Important Note: Liquid smoke is highly concentrated and should never be consumed undiluted. For most dishes, even a single drop is sufficient to achieve the desired smoky aroma.
Other Questions about Liquid Smoke Answered Briefly
Finally, we'd like to provide brief and concise answers to some questions about "Liquid Smoke" that we encounter repeatedly. If the questions haven't been answered adequately or to your satisfaction, please feel free to contact us!
What Should I Consider When Storing Liquid Smoke?
Once you've opened the liquid smoke, it's recommended to store it in a cool and dry place. Ideally, place the opened bottle in the refrigerator. While not mandatory, this is highly recommended, especially during warmer temperatures in the peak of summer.
Is Liquid Smoke Suitable for Vegans?
This question cannot be answered universally (unfortunately). There's a possibility that animal-derived fatty acids might be present in liquid smoke.
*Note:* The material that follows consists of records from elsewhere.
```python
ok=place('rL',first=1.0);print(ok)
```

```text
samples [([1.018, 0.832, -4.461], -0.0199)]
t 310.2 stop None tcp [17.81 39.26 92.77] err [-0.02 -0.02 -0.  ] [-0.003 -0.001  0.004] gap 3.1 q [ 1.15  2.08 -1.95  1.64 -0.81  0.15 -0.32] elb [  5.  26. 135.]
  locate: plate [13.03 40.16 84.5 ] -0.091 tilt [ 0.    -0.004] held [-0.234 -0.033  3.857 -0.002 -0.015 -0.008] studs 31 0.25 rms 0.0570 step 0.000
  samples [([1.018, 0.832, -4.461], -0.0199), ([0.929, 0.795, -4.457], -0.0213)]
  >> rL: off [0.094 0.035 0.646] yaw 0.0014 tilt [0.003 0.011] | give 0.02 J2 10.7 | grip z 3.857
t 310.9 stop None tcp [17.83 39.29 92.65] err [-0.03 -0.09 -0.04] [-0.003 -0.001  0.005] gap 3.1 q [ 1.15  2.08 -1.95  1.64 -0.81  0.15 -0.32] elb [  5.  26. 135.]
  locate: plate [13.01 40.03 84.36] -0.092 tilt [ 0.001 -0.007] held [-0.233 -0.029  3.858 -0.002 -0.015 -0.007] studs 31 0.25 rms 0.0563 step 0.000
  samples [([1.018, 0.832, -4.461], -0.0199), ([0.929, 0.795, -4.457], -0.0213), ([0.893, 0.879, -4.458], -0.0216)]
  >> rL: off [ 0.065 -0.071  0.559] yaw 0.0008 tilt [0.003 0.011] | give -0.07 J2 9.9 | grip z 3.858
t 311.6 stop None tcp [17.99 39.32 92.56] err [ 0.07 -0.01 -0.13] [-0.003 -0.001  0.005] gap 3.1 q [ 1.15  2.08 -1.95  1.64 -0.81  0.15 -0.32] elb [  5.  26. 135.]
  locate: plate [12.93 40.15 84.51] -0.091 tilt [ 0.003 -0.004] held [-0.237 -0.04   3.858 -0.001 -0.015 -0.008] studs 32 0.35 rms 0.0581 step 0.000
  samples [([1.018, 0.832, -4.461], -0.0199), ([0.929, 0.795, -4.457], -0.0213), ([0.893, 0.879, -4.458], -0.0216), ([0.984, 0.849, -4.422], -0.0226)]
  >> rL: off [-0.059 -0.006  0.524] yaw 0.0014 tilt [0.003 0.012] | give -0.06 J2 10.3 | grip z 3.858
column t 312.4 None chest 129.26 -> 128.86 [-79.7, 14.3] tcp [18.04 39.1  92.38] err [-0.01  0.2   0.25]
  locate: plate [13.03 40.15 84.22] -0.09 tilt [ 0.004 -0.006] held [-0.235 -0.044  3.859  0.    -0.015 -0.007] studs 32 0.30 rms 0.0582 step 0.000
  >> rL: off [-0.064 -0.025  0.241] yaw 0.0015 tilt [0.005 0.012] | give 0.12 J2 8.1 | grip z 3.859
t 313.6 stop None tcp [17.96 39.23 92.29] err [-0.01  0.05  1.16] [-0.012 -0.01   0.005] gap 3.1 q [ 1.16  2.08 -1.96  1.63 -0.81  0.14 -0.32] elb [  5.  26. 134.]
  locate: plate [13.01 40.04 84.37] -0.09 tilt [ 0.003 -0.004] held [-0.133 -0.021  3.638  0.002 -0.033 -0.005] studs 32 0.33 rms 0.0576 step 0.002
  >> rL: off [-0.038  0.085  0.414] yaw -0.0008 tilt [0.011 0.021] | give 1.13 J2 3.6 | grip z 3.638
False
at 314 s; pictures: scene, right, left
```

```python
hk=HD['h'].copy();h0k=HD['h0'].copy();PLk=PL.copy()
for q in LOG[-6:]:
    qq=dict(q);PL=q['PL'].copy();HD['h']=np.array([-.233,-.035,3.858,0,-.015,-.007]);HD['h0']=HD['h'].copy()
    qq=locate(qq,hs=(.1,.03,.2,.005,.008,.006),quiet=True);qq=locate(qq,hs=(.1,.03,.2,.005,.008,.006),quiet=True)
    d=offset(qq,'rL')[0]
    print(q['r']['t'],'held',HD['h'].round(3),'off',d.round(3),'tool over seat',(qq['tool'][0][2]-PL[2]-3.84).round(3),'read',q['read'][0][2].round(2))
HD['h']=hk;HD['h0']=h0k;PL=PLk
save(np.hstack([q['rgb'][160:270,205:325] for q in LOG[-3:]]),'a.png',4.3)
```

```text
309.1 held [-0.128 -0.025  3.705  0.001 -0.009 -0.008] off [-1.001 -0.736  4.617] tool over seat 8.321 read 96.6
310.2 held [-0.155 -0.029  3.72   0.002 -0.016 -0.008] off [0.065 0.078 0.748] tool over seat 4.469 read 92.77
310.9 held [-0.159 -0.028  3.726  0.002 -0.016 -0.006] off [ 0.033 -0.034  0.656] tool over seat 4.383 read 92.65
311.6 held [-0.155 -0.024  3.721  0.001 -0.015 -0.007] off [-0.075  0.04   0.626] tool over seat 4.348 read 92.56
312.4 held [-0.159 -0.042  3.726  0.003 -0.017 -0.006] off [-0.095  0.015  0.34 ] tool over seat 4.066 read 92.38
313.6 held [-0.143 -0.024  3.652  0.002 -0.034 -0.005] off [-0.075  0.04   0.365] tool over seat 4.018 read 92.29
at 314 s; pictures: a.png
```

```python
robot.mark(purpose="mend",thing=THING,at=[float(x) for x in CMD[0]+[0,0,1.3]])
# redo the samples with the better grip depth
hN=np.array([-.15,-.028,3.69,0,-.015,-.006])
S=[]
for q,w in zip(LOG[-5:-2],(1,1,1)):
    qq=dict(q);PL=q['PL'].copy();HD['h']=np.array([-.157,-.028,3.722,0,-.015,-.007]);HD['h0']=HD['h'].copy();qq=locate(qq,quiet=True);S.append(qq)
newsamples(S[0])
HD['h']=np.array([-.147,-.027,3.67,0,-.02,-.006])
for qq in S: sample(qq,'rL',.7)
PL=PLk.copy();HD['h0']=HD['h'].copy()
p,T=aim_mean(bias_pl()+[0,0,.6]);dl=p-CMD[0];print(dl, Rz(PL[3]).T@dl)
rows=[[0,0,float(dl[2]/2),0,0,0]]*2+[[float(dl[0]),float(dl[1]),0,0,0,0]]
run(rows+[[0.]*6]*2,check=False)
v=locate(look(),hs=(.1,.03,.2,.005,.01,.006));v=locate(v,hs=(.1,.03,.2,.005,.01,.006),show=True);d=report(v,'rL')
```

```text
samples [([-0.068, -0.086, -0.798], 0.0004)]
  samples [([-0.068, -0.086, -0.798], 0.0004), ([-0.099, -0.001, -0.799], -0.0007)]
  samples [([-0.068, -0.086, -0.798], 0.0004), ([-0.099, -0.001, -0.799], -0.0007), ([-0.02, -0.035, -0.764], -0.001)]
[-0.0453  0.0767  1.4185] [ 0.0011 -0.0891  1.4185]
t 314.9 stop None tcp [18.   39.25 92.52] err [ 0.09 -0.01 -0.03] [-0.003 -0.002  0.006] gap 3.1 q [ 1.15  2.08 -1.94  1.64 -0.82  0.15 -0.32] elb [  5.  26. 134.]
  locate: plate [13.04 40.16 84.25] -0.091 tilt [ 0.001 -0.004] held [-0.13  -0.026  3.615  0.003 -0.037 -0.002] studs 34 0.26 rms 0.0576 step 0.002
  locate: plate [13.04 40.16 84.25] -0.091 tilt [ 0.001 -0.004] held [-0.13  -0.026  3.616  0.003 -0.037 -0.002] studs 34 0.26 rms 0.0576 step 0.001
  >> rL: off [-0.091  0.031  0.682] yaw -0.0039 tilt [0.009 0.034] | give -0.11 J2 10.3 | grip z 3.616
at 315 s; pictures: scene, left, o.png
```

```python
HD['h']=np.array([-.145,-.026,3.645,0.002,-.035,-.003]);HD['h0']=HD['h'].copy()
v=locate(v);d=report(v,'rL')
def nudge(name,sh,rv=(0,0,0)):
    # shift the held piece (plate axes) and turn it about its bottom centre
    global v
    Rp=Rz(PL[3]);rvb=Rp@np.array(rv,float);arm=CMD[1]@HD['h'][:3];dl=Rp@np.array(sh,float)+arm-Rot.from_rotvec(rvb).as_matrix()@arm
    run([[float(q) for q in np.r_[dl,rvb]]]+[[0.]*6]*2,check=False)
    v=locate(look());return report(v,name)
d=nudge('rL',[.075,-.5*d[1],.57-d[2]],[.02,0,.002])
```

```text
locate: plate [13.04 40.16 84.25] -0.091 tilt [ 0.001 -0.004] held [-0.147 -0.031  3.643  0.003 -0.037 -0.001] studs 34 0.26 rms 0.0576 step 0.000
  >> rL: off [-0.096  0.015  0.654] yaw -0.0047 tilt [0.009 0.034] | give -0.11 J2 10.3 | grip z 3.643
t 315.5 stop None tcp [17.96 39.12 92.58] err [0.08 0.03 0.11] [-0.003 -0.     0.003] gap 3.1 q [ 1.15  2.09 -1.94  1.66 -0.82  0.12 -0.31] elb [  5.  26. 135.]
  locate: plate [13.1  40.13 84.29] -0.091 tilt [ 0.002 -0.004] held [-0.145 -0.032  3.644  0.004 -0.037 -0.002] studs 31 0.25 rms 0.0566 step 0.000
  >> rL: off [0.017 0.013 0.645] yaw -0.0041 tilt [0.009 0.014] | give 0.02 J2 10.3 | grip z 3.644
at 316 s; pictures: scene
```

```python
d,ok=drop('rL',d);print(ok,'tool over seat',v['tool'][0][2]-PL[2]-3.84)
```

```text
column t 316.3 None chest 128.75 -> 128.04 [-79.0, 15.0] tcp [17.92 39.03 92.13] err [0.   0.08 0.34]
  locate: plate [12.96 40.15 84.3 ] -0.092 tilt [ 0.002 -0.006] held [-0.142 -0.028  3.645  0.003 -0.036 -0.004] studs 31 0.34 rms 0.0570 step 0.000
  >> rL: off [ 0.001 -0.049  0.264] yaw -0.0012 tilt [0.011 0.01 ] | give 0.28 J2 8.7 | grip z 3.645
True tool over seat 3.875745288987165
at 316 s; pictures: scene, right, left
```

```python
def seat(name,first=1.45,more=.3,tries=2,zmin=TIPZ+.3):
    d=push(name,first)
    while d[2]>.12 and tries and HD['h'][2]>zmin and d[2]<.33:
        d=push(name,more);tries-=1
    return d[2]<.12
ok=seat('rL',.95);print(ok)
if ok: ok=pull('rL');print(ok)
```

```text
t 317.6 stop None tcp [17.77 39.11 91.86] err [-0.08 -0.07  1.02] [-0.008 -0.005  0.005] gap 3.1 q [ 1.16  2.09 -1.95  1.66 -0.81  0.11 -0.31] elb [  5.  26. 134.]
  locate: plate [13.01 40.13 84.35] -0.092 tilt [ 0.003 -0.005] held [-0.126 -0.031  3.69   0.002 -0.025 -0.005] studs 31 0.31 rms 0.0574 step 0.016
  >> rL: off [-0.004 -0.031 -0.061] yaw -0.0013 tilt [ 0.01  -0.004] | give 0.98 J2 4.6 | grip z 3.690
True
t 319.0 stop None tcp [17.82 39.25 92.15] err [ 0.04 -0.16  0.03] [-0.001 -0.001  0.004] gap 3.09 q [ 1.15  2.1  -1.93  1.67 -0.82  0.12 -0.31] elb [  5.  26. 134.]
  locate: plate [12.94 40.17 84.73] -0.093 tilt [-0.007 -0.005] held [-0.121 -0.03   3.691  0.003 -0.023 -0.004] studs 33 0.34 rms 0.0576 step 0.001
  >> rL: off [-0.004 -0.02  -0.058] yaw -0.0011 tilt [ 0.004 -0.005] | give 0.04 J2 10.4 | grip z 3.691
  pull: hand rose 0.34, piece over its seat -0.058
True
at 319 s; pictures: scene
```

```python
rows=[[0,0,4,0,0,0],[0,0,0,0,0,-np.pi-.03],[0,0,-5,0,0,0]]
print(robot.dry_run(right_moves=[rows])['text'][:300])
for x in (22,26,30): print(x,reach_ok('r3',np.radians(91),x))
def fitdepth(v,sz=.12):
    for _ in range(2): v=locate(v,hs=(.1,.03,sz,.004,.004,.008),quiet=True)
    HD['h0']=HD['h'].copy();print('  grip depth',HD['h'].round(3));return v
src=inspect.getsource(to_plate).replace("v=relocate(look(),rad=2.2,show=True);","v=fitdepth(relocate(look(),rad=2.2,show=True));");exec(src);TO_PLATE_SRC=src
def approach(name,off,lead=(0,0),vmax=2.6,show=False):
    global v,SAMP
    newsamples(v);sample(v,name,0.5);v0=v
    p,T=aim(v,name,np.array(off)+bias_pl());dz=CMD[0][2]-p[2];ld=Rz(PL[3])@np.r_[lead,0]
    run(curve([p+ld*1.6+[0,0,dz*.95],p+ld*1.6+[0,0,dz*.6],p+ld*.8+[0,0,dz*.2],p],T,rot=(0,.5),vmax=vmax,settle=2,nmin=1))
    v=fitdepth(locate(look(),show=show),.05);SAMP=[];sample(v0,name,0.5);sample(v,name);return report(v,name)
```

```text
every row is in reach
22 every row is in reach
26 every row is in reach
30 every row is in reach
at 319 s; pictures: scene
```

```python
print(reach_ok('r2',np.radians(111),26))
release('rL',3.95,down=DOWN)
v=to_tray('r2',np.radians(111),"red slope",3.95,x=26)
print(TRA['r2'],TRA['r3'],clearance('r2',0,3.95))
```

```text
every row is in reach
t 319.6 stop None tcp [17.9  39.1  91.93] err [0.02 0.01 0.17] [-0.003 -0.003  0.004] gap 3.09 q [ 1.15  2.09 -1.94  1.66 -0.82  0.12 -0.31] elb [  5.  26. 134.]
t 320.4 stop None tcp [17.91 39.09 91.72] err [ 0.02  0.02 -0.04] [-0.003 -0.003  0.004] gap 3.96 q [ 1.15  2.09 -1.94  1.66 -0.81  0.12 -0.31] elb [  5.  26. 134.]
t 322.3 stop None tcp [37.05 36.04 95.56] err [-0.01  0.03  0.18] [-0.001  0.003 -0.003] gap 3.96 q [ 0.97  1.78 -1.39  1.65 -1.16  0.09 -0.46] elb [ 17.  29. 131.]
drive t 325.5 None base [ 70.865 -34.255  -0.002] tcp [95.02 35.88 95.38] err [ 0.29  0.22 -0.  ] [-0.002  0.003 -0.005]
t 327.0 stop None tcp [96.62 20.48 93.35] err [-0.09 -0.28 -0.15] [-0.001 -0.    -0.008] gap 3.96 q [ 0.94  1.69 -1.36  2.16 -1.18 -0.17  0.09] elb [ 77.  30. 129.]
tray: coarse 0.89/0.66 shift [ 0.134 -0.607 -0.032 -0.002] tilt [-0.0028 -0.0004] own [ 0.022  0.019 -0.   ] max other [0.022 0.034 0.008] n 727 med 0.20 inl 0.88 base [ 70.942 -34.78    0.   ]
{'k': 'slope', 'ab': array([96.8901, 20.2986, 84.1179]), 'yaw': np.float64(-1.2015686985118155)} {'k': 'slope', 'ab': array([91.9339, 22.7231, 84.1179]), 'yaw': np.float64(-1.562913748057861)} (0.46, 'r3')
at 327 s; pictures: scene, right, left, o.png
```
In doubt, refer to the ingredient list. However, a natural liquid smoke, made solely from smoke aroma and water (like our Hickory Liquid Smoke by Lazy Kettle Brand), is entirely vegan and can be used without any issues by both vegetarians and vegans. Look for labels and search for wordings like "free from additional additives."
Can I Use Liquid Smoke to Smoke Foods?
This question can be answered relatively simply: no! Liquid smoke doesn't have a preserving effect on foods. Traditional smoking involves removing water from the food. As a result, the respective food lasts longer. On the other hand, liquid smoke is an aroma that cannot remove water from the food and therefore cannot make it more durable.